Checking the other boxes, she discovered that most contained obscure texts, such as the works of Erasmus, which she was able to sell only occasionally, to broad-minded priests or curious university students. She might have guessed: the books were still in the warehouse because they did not sell well. Other than the Bible, the only moderately popular book was John Calvin’s manifestoInstitutes of the Christian Religion. That was why her father had been printing more Bibles last September, when the Guises had pounced. But those Bibles, found in the shop and fatally incriminating for Giles, had been burned.
She realized that she had failed to plan ahead. What was she going to do now? She thought with horror of the profession she had almost taken up back in the winter, when she and her mother had been close to starving. Never again, she vowed.
On her way home she passed through Les Halles, the district where Pierre lived. Despite her loathing of Pierre, she tried to keep an eye on him. His master, Cardinal Charles, was responsible for the royal crackdown on Paris Protestants, and Sylvie felt sure Pierre must still be involved in finding them. He could no longer be a spy himself, because so many people knew who he was, but he was probably a spymaster.
Sylvie had discreetly watched Pierre’s house, and talked to people in the nearby tavern of St Étienne. Members of the Guise household guard often drank there, and she sometimes picked up useful chatter about what the family was up to. She had also learned that Pierre had remarried quickly after the annulment. He now had a wife called Odette, a baby boy called Alain, and a maid called Nath: the tavern gossip was that both Odette and Nath hated Pierre. Sylvie had not yet spoken to Odette or Nath, but she was on nodding terms, and she hoped they might one day be persuaded to betray his secrets. Meanwhile, Pierre was watched at court by the young marchioness of Nîmes, who kept a note of the people she saw him talking to. So far her only moderately interesting identification had been Gaston Le Pin, the captain of the Guise family guard, who was too well known to have a clandestine role.
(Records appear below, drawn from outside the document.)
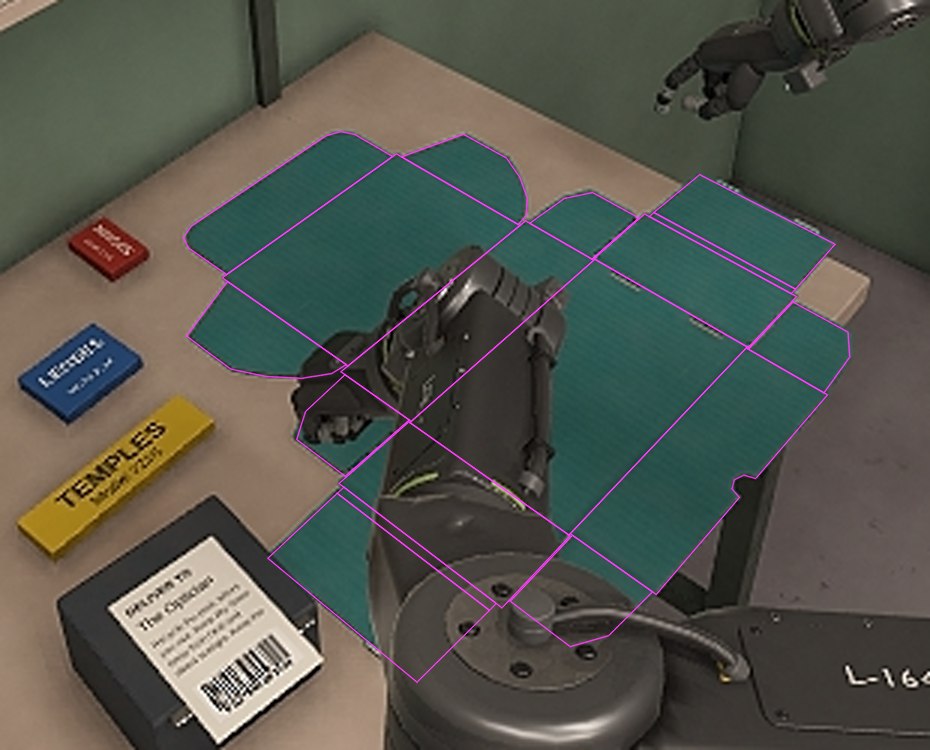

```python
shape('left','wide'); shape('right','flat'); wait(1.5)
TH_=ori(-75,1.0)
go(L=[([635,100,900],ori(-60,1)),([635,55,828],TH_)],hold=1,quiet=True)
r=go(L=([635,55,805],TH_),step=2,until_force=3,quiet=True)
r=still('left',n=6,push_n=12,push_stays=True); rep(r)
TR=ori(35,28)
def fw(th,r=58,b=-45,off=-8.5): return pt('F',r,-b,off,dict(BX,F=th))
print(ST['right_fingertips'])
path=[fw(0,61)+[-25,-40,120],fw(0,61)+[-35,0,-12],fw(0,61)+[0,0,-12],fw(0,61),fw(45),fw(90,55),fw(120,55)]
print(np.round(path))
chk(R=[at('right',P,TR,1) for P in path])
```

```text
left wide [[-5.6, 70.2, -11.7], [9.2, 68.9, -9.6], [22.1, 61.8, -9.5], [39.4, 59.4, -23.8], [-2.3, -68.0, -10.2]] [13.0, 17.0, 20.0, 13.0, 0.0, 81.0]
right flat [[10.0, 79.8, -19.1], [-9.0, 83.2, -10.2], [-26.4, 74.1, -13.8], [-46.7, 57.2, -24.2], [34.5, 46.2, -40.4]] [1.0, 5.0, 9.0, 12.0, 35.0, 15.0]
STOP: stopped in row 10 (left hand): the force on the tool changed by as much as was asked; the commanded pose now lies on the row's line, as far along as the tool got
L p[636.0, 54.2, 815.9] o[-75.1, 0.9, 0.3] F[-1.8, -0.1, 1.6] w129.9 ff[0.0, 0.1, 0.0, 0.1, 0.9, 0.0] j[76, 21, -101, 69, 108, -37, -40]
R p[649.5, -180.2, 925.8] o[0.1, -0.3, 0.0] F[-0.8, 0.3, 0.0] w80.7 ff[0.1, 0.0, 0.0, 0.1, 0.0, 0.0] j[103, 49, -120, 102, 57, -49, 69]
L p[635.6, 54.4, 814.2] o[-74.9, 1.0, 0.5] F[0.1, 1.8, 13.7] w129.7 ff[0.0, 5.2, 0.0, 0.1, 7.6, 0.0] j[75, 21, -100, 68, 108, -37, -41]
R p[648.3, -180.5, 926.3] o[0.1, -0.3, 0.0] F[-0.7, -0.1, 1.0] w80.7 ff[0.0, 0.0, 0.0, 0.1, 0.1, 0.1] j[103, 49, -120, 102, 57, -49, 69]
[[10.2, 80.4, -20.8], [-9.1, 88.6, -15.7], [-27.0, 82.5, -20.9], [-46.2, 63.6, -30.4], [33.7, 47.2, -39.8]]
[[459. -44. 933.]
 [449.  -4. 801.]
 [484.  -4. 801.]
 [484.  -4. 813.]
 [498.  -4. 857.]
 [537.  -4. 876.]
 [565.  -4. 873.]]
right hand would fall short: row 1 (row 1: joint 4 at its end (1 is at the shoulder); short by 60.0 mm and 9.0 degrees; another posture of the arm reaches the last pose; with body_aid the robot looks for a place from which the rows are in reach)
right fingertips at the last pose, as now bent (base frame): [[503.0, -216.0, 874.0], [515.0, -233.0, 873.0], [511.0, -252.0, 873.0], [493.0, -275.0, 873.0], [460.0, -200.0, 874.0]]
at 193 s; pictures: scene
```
When she got home and told her mother they were out of Bibles, Isabelle said: ‘We could forget about the books, and just sell stationery.’
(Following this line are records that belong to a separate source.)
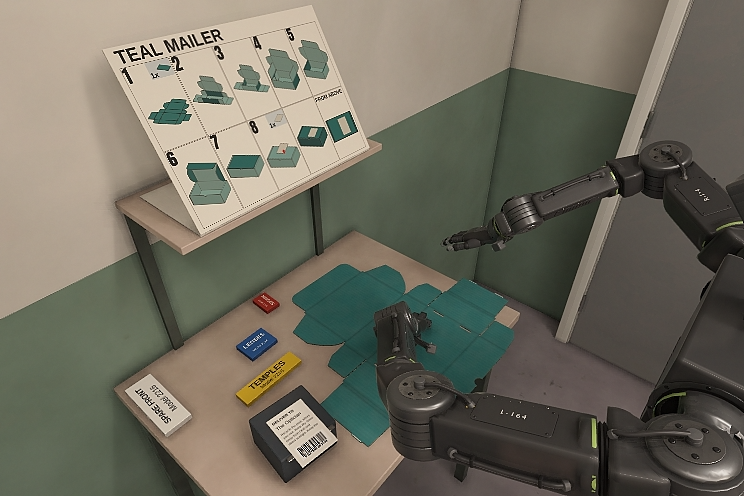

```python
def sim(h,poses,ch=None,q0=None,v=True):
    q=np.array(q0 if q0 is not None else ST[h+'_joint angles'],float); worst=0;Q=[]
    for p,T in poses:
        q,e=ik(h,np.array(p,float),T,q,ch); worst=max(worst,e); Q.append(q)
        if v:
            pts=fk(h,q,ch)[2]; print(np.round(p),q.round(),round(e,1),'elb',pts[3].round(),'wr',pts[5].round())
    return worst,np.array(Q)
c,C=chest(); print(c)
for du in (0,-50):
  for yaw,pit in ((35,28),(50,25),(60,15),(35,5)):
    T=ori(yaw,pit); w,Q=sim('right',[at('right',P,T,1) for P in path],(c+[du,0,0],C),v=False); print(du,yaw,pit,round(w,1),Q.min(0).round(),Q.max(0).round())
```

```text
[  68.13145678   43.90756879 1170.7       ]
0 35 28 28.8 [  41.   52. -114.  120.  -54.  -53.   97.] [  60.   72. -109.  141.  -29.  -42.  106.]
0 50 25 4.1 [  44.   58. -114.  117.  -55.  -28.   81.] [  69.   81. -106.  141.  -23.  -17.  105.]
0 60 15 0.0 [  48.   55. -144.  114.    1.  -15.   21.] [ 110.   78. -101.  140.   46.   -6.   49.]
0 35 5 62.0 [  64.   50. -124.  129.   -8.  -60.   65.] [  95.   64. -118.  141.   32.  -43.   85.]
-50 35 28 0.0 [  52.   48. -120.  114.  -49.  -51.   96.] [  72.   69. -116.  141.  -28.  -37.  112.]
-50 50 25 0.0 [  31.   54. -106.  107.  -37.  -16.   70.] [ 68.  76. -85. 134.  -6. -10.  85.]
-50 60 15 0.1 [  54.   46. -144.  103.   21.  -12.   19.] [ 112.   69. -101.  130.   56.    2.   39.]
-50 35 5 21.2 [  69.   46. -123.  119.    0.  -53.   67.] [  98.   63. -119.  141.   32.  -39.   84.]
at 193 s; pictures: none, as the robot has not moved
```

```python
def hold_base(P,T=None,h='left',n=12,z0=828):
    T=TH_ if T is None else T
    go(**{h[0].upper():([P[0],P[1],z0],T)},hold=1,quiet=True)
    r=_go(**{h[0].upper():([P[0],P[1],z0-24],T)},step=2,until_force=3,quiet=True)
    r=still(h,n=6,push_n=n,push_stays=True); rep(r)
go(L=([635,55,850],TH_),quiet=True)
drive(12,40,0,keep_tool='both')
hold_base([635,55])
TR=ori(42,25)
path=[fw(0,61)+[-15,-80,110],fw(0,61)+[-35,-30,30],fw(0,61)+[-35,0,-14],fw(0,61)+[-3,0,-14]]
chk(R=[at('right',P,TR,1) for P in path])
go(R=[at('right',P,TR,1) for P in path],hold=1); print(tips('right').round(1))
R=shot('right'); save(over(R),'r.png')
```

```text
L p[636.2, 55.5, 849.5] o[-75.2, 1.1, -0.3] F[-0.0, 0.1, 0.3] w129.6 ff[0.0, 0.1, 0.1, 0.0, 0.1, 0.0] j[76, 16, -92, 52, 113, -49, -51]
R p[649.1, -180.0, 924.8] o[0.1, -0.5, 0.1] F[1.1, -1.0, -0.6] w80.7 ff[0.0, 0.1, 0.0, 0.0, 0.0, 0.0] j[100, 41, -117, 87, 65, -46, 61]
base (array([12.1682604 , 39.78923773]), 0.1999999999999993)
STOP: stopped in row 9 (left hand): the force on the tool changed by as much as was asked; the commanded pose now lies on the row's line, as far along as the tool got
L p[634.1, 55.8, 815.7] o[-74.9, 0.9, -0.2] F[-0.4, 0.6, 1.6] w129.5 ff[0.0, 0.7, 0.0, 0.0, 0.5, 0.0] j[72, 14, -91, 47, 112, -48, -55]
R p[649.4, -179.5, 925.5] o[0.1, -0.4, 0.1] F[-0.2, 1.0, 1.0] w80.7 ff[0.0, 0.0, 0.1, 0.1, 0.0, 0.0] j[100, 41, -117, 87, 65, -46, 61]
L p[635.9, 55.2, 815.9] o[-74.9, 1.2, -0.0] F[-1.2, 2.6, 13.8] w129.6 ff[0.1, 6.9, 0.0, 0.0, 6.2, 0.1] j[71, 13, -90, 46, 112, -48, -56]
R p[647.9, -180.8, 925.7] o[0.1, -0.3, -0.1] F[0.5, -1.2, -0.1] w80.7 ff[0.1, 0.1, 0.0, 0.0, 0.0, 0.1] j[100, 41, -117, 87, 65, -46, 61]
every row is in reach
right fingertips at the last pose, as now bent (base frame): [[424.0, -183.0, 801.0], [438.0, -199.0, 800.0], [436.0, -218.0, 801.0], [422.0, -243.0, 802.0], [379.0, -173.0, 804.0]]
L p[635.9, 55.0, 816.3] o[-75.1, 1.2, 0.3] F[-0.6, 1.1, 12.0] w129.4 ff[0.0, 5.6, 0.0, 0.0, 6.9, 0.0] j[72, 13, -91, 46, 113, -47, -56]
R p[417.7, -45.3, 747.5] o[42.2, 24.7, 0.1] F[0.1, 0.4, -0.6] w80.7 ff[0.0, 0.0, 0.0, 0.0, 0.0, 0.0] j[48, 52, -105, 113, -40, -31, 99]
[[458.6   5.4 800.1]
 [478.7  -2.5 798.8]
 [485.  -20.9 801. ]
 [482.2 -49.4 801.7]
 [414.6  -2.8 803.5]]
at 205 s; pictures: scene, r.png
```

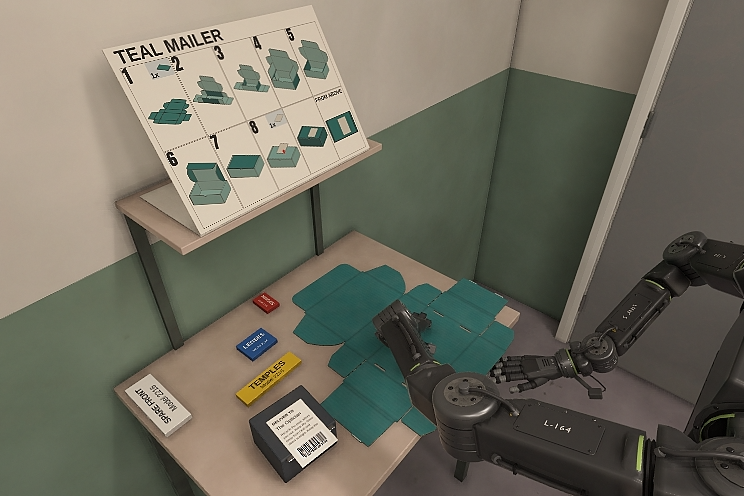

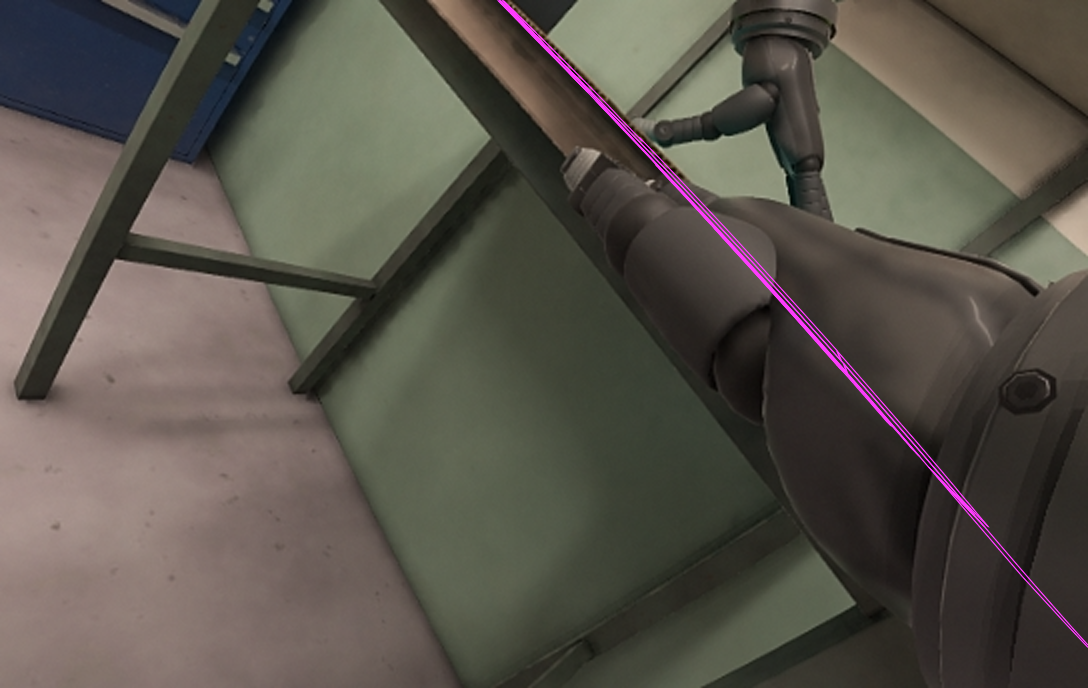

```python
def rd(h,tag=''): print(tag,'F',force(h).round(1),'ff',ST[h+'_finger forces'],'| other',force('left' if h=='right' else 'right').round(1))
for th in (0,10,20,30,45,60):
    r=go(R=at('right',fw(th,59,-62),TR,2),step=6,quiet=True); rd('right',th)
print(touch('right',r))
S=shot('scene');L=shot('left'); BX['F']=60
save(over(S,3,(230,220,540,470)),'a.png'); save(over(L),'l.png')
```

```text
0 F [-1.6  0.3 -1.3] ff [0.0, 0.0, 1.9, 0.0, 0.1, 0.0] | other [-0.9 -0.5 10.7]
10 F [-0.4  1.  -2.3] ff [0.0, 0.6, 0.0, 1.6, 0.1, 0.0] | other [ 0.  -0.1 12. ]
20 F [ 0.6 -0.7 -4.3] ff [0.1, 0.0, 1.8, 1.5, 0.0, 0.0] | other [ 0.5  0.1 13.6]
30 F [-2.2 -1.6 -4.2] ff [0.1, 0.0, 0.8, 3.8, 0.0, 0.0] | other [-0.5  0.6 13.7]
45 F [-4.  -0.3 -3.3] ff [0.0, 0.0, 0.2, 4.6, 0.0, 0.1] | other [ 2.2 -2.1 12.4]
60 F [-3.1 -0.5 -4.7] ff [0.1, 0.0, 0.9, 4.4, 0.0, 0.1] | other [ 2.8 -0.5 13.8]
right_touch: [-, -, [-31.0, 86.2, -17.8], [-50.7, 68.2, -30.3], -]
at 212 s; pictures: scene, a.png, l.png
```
‘The stationery doesn’t make enough money,’ Sylvie said. ‘Anyway, I don’t want to spend my life selling paper and ink. We have a mission to enable our fellow men and women to read God’s word for themselves, and to find their way to the true gospel. I want to go on doing that.’
Her mother smiled. ‘Good girl.’
‘But how will I get the books? We can’t print them. Father’s machinery belongs to someone else now.’
‘There must be other Protestant printers in Paris.’
‘There are – I’ve seen their books in customers’ homes. And we’ve got plenty of money from past sales to buy new stock. But I can’t find out where the printers are – it’s a secret, obviously. Anyway, they can sell the books themselves, so why would they need me?’
‘There’s only one place where it’s possible to buy large quantities of Protestant books, and that’s Geneva.’ Isabelle said it as if Geneva were as remote as the moon.
But Sylvie was not easily discouraged. ‘How far is it?’
‘You can’t go! It’s a long way, and a dangerous journey. And you’ve never travelled farther than the outskirts of Paris.’
Sylvie pretended to be less daunted than she felt. ‘Other people do it. Remember Guillaume?’